ステップ(場面)1:ロボット導入検討時におけるSIerによる導入支援の高度化。
導入支援するときに必要な情報をあらかじめ標準化しておく(例えば、作業の種類(ハンドリング、溶接、・・)、作業スピード、等)。そして過去の事例を業界共有のデータベース(デポジット)に蓄えておくことで、簡単に検索できる。また各社ロボットの電子カタログ(シミュレーションモデル、コストも含む)も含まれ、それを利用して、ロボット導入結果の効果見積もりが可能となる。そのとき、必要に応じてセルシミュレーション(事前検証ツール)を利用する。各SIerは共通の基本構成(ハードウェア構成だけではなく、ロボットプログラムなどのソフトウェアも含む)だけでは実現できない部分や、SIerの技術を盛り込むことで更に効果があげられるような部分を加えることで、より最適なロボット構成やセルを提案する。また、基本構成を再利用することで、費用面の圧縮が可能となる。

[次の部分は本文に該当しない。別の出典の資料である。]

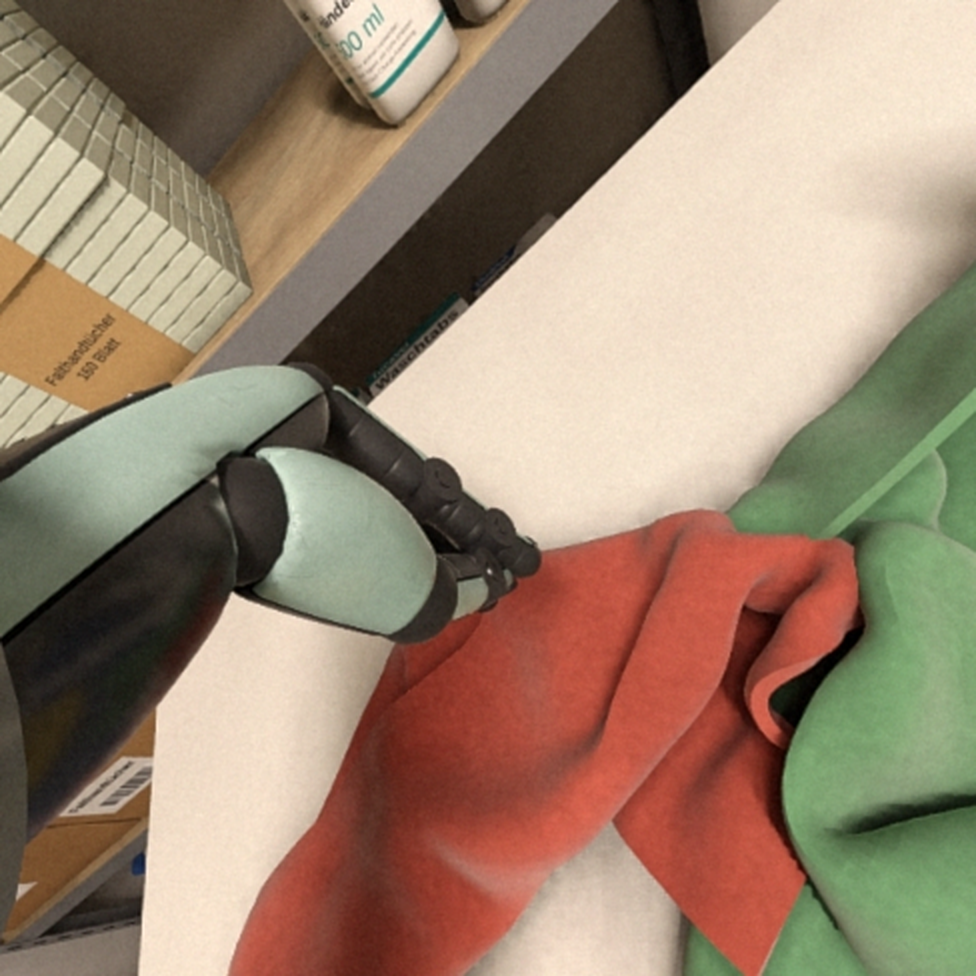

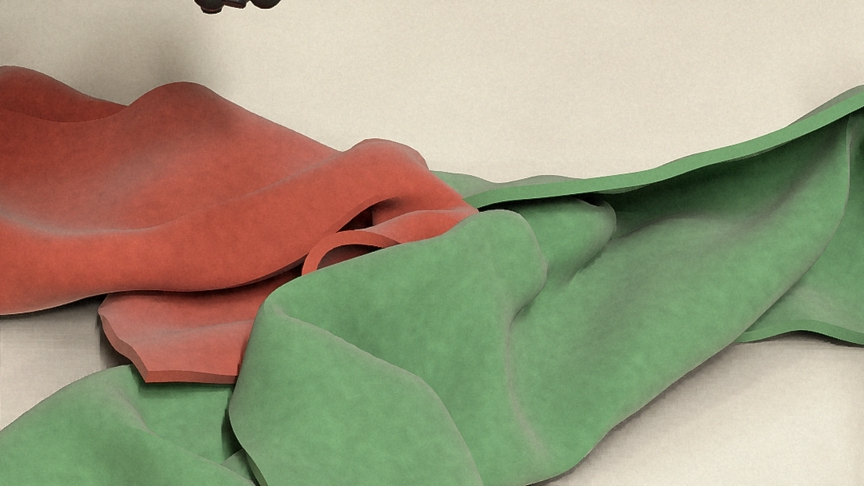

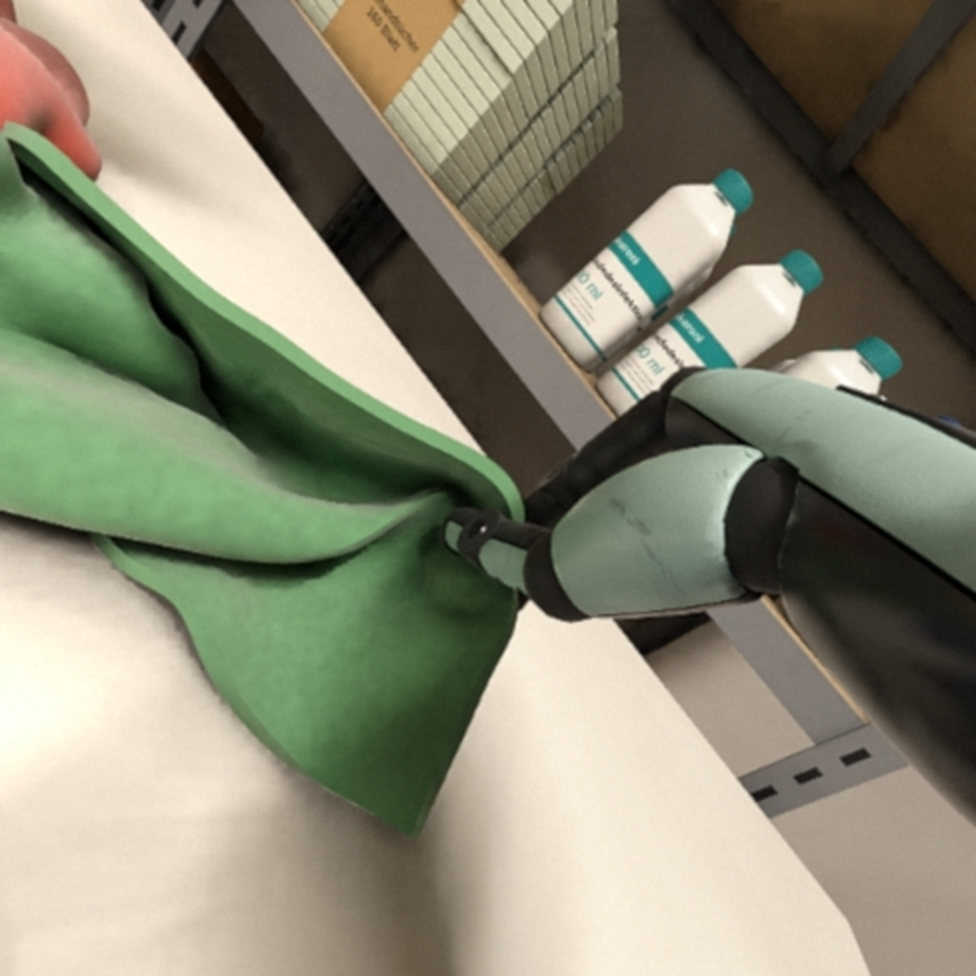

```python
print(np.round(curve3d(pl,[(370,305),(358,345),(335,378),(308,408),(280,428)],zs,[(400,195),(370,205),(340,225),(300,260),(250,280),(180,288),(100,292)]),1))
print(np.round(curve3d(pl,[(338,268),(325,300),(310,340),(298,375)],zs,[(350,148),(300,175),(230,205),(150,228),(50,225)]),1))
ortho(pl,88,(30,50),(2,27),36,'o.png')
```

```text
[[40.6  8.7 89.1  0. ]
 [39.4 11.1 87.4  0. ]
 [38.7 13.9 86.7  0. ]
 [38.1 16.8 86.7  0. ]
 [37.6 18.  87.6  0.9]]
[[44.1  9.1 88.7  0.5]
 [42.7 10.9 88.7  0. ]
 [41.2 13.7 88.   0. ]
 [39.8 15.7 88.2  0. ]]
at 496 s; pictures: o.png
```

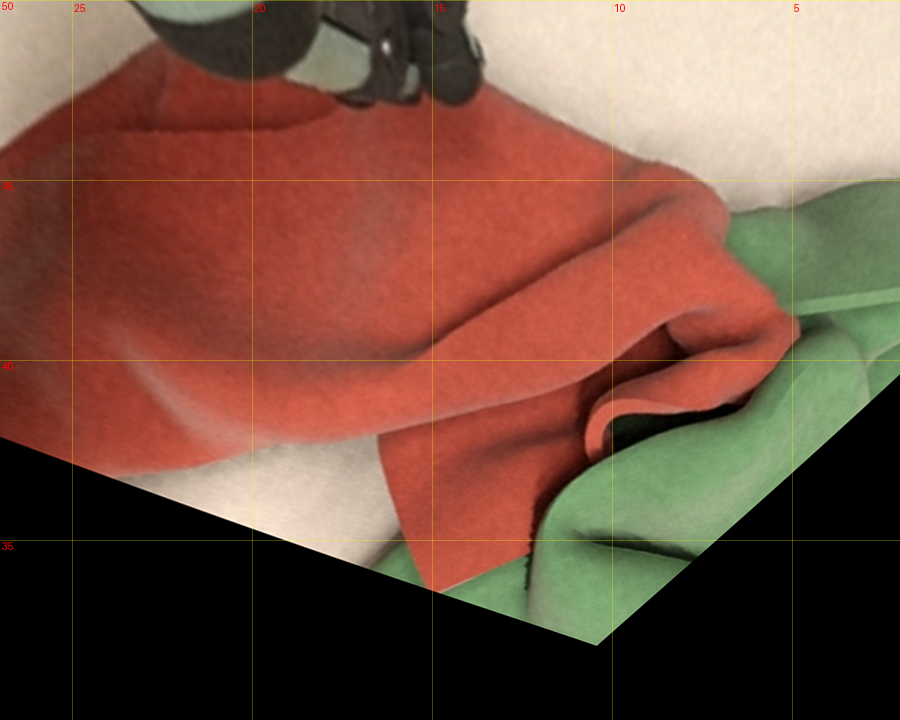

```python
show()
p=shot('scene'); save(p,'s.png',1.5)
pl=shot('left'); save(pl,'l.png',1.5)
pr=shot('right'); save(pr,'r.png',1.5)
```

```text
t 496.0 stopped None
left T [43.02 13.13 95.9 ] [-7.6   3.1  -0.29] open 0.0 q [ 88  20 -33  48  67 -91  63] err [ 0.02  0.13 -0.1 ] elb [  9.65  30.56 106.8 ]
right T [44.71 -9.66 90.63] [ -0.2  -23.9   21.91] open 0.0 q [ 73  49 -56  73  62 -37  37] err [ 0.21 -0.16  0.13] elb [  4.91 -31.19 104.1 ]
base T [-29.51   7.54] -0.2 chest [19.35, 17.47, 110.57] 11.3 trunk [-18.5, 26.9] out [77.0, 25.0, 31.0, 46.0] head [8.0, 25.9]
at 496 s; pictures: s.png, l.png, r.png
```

ステップ(場面)2:ロボットの動作教示(ティーチィング)の簡単化
ステップ1での事前導入検討で、生産性が上がると判断したら、実際に製造現場にロボットを設置して、実作業に応じたロボットの動作を実現するためのティーチングが必要となる。その場合、事前検討時のティーチングを参考(ベース)とすることで、現場で一からティーチングをする必要がなくなる。そして、そのためには、ロボット言語の標準化、作業の簡単化が必要となり、また、微調整が簡単にできるシステムでなくてはならない。そして、微調整した結果をデータベース等に蓄え学習することで、ティーチングの精度が上がり、微調整の度合いが徐々に少なくなる。

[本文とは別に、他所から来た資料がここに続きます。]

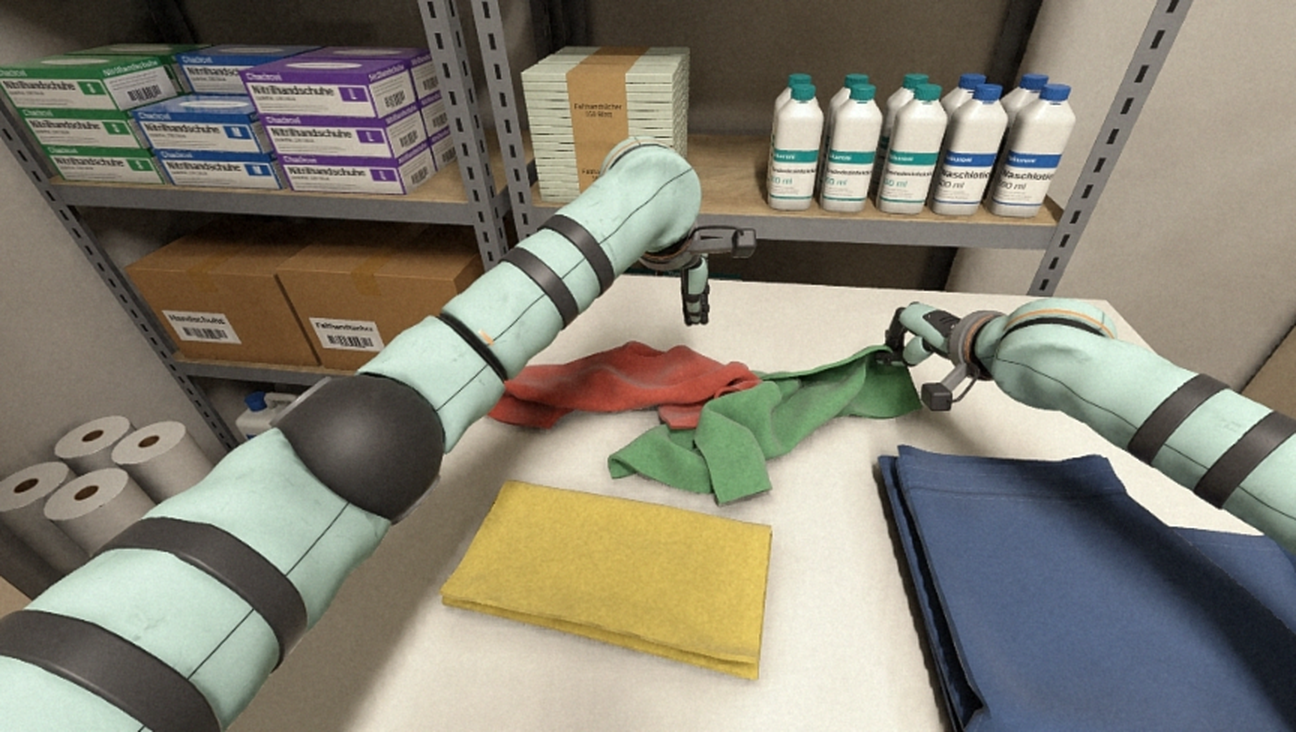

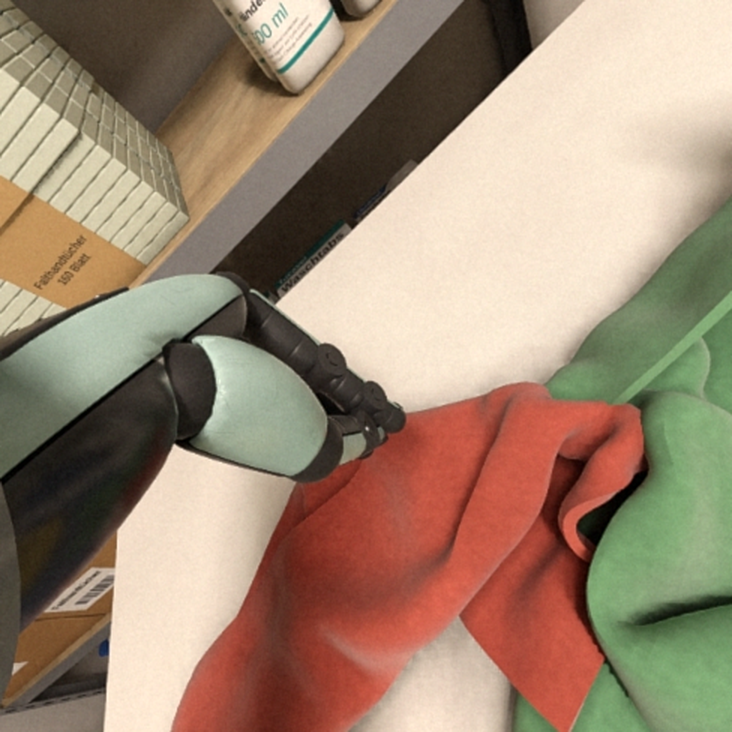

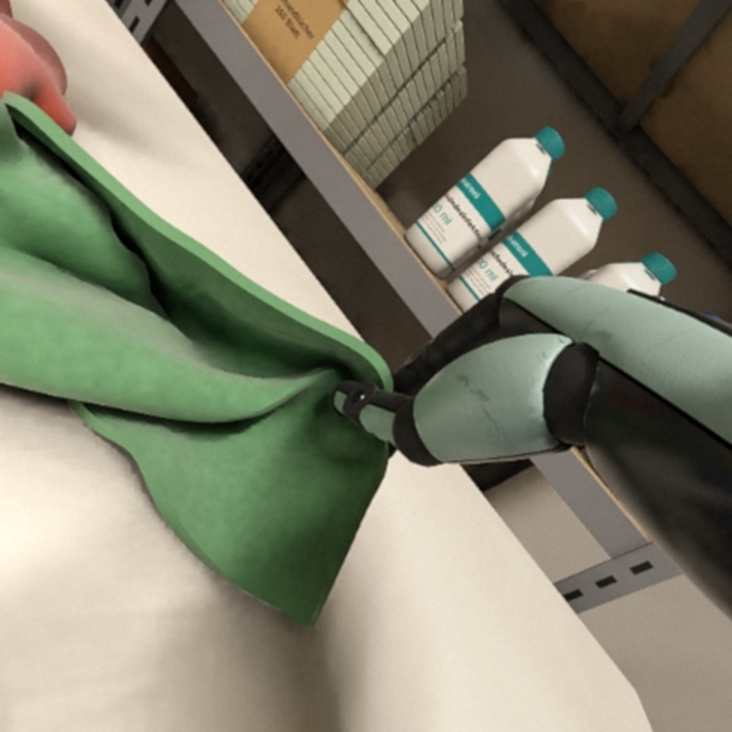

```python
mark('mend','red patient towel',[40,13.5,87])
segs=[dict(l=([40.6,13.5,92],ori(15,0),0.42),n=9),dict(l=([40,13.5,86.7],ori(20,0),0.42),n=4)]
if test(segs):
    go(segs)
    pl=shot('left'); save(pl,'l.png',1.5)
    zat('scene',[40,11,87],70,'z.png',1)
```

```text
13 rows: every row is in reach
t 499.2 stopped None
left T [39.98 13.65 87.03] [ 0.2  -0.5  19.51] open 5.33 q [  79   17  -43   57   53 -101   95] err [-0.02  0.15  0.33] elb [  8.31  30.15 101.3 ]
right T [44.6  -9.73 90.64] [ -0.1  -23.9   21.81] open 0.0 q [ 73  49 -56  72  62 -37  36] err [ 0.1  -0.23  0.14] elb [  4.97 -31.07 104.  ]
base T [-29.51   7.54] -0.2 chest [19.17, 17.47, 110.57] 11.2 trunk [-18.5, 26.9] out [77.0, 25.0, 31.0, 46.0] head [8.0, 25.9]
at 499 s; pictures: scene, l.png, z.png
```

ステップ(場面)3:ロボットの実運用時のメンテナンス
実稼働時のデータに加え、チョコ停やエラーの発生状況をエンジニアリング会社やSIerが遠隔でモニタリングしたり、それらが自動的に配信されるようになっている。稼働状況をステップ1で検討した結果と照合し、もし、乖離・異常があれば、製造現場に連絡する。また、その結果を再利用できるように、データベースにて保存・解析する。


目指す姿

 生産技術部門を持たない中小企業でも、生産性を上げる手段として、SIerに依頼することで、簡単にロボット導入の有効性が検討できるようになる。そして、基本構成という共通の情報基盤を持つことで、業界全体としての効率化の推進に加え、新たなSIerの参入を促す。

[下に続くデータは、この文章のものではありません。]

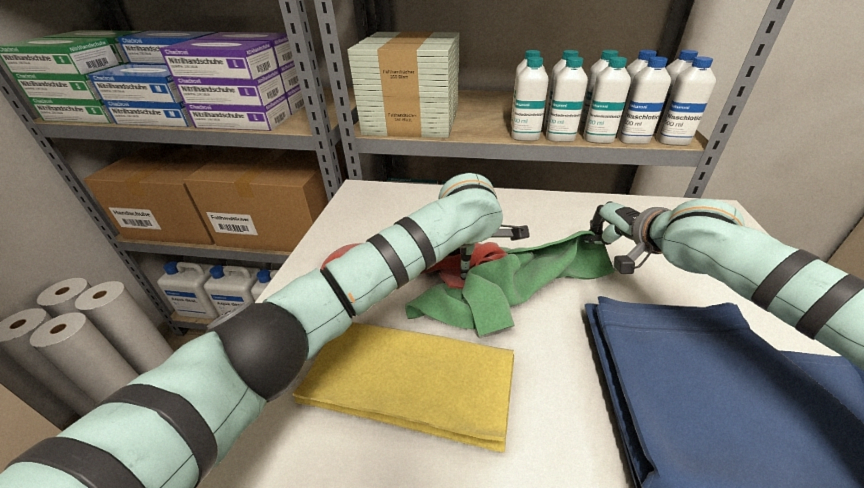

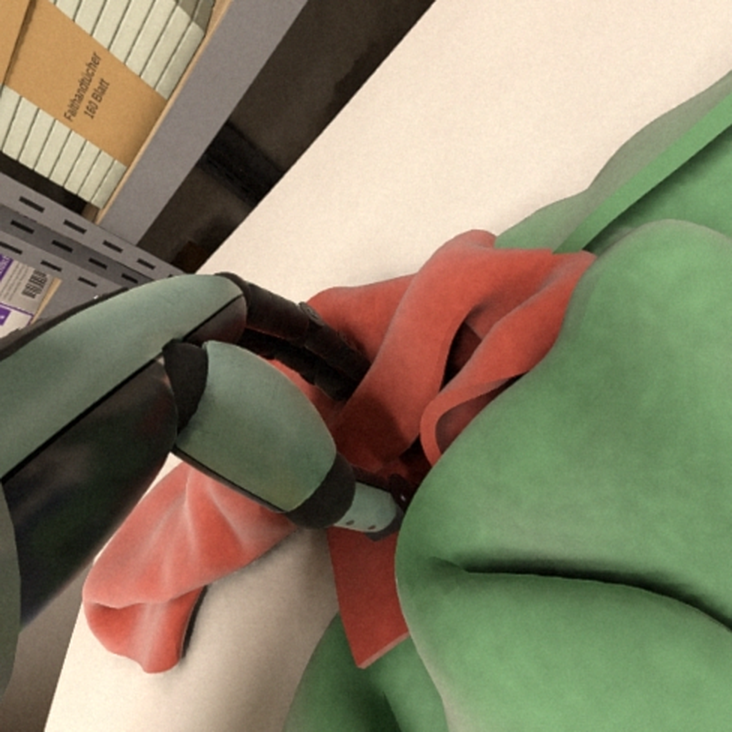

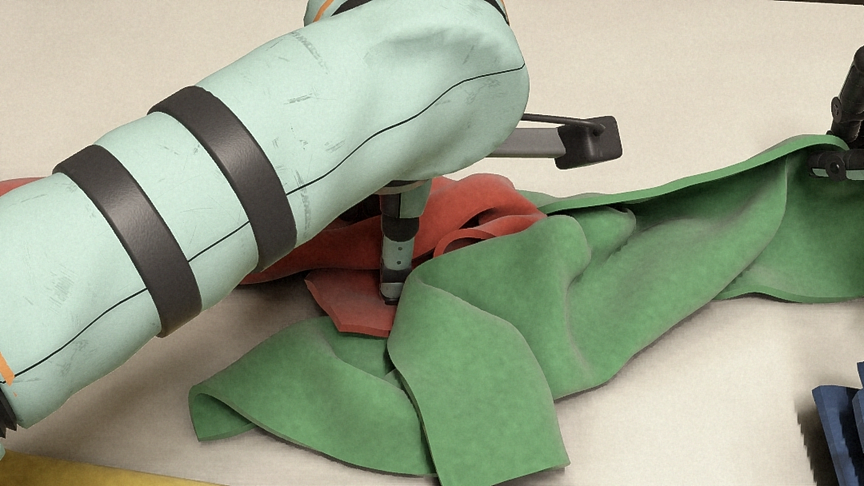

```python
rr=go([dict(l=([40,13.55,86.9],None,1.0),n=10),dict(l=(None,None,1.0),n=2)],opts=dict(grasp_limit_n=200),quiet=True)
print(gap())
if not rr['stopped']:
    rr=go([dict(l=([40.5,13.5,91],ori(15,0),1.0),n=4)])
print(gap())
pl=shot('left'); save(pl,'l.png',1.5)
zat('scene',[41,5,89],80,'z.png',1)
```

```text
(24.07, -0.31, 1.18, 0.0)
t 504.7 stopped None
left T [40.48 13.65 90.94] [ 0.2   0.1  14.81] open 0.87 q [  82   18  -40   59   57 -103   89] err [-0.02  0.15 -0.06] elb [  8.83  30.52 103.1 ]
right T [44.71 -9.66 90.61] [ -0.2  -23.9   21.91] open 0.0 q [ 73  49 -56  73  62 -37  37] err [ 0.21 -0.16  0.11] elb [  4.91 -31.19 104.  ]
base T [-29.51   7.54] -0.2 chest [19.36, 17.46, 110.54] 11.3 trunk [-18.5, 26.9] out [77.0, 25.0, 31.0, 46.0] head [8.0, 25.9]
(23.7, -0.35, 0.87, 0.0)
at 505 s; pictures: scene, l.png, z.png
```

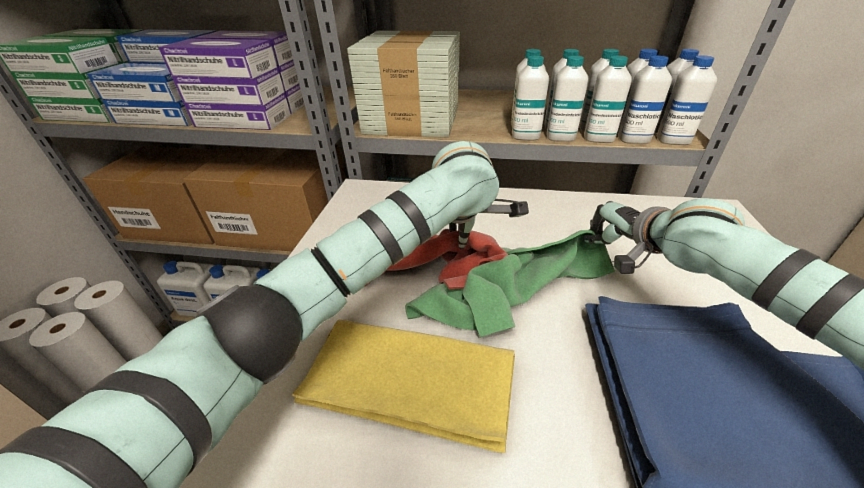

 また、導入後の立ち上げもティーチングが簡略化されることで安価で、且つ短期間での導入が実現できる。また、その結果がデータベースに蓄えられることで、使えば使うほど、効率化されていき、多くの企業がこのエコシステムに参加する。
 もし異常があった際も、稼働情報が契約したSIerやエンジニリング会社と共有化がされているので、迅速な対応が可能である。